The Shock Doctrine is an ideology that surfaced about 50 years ago and it is the idea that the government uses fear from conflicts to distract and over encumber citizens so that certain laws that would normally be denied can be legislated. This happens in the wake of disasters and conflicts when citizens are too emotionally and physically battered to put up any resistance to the laws being passed by the government. Generally the laws being passed during this time of conflict revolve around Milton Friedman’s neoliberal idea of a free market and that there should be little restrictions that surround corporations. These laws give corporations vast amounts of economic freedom and cause them and their business to economically sky rocket.
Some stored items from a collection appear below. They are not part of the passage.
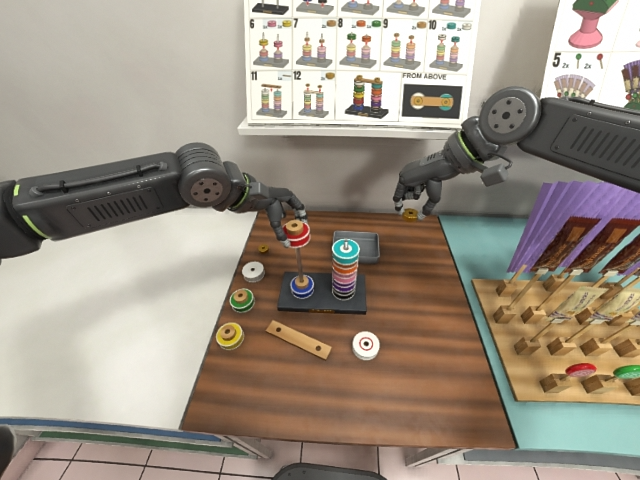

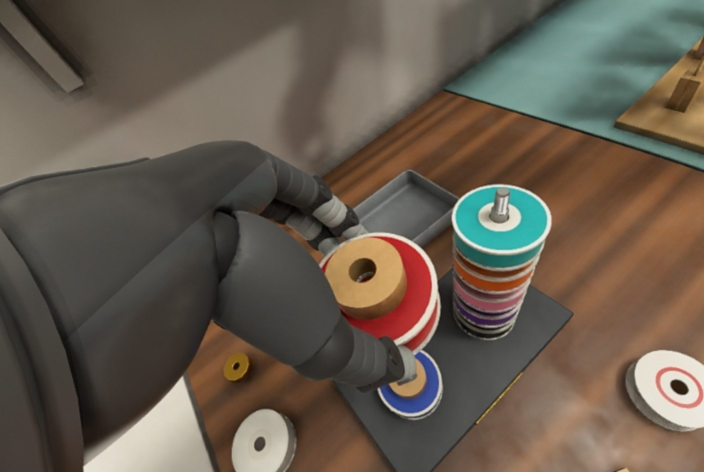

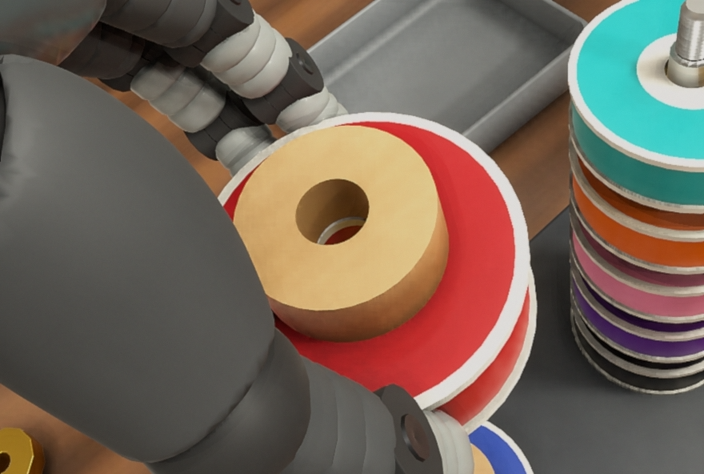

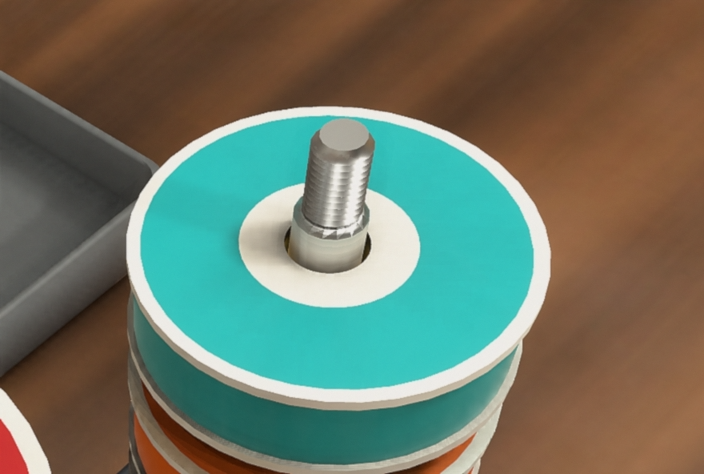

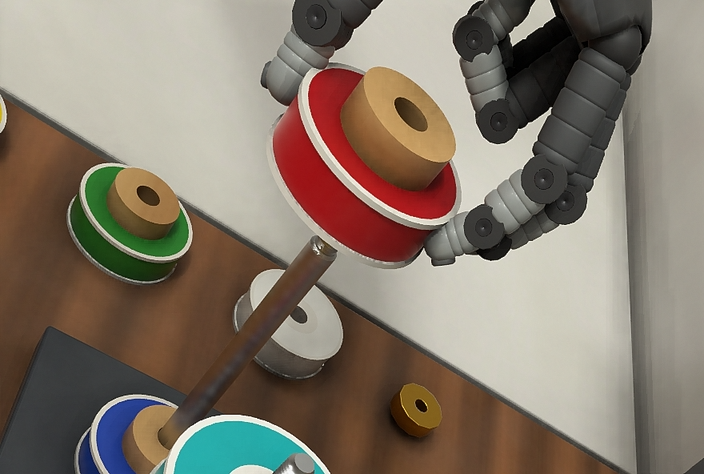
The Shock Doctrine has been used to forward legislation by several governments such as; Chile, Russia, Britain, and even the United States.
Naomi Klein calls the Shock Doctrine an ideology, but what makes it an ideology. To answer this question ideology must be defined; sociologists would define ideology as knowledge that has been distorted by social, economic, or political interests. The Shock Doctrine uses the crippling capability of fear and panic to obscure the population’s beliefs causing them either to not stop or support government’s legislature that they normally would not. For example, the United States used 9/11 to push through neoliberal reforms and privatize the U.S. military, this is not a regulation that would have passed in a non-chaotic time and the government used the fear and confusion of the people to pass this reform (Klein, 2007).
The Shock Doctrine is very apparently there to benefit the upper class of societies and harm the lower class. In Russia for example, Boris Yeltsin us...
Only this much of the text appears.